We remain very encouraged by our continued progress and performance during a year of continued transition legacy headwinds and a challenging macro environment.
And with that, I'll turn the call back to Michael to provide some additional commentary on our pending merger with SomaLogic before opening the call up for questions.
Thank you, Jeff. It's been an exciting month since we announced the transaction. We've been under road, and we're very pleased with the reception we are receiving. We are confident that investors of both companies will see the compelling long-term value proposition this transaction brings with the expectation of near- and long-term financial benefits and incremental growth through the combination of our 2 companies.
We're making important progress as we work towards close, which is on track for the first quarter of 2024. We expect to file our preliminary proxy statement in the coming days, and we're looking forward to continued conversations with our shareholders. With the third quarter now behind us, we are increasingly confident in the strategic rationale for the combination and the long-term financial and synergy targets we have provided.
With SBI stronghold in academic research settings and SomaLogic stronghold in biopharmaceutical research, our customer bases overlap minimally, this paves the path to a lucrative new and expanded relationships for both of us and an improved go-forward growth picture for both companies, shareholders. Those benefits will fuel an expected double-digit revenue growth profile over at least the next 3 years.
We're working closely with the SomaLogic team to drill down further and organize the synergy opportunity, which we plan to share as we get closer to closing. We expect that through the elimination of redundant public company NGA cost and the company-wide continued application of lean conversion and SBS operating principles, the merger will deliver approximately $80 million in annual cost synergies by 2026 compared to our current combined operating expense run rate for the first half of 2023.
And assuming a Q1 close, our combined entity is expected to have over $500 million in cash to self-fund continued organic and inorganic growth. We look forward to building on all that both companies have accomplished creating a larger, more diversified company and a true leader in our space.
We remain more committed than ever to become a diversified leader in the life science tool space, our pending merger with SomaLogic is the next step towards the activation of that mission.
And with that, I'll turn it over to Rachel to open the line for questions.

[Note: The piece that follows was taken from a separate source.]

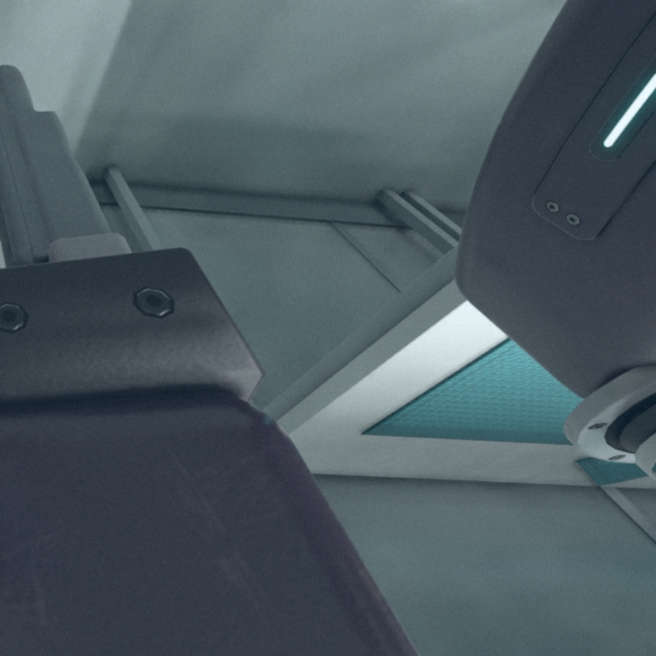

[Operator Instructions] There are no questions at this time. I would now like to turn back the conference to Michael Egholm for closing remarks.
Thank you, Rachel. I'd like to conclude by thanking our team for their execution and our investors for their continued support of our mission. While we are pleased with our results to date, we remain mindful of the work still to be done and of the highly uncertain market environment, which we are currently navigating.
We look forward to providing you further updates and seeing many of you at the Jefferies Healthcare Conference in London next week. Back to you, Rachel.
Thank you. The conference has now concluded. Thank you for attending today's presentation. You may now disconnect.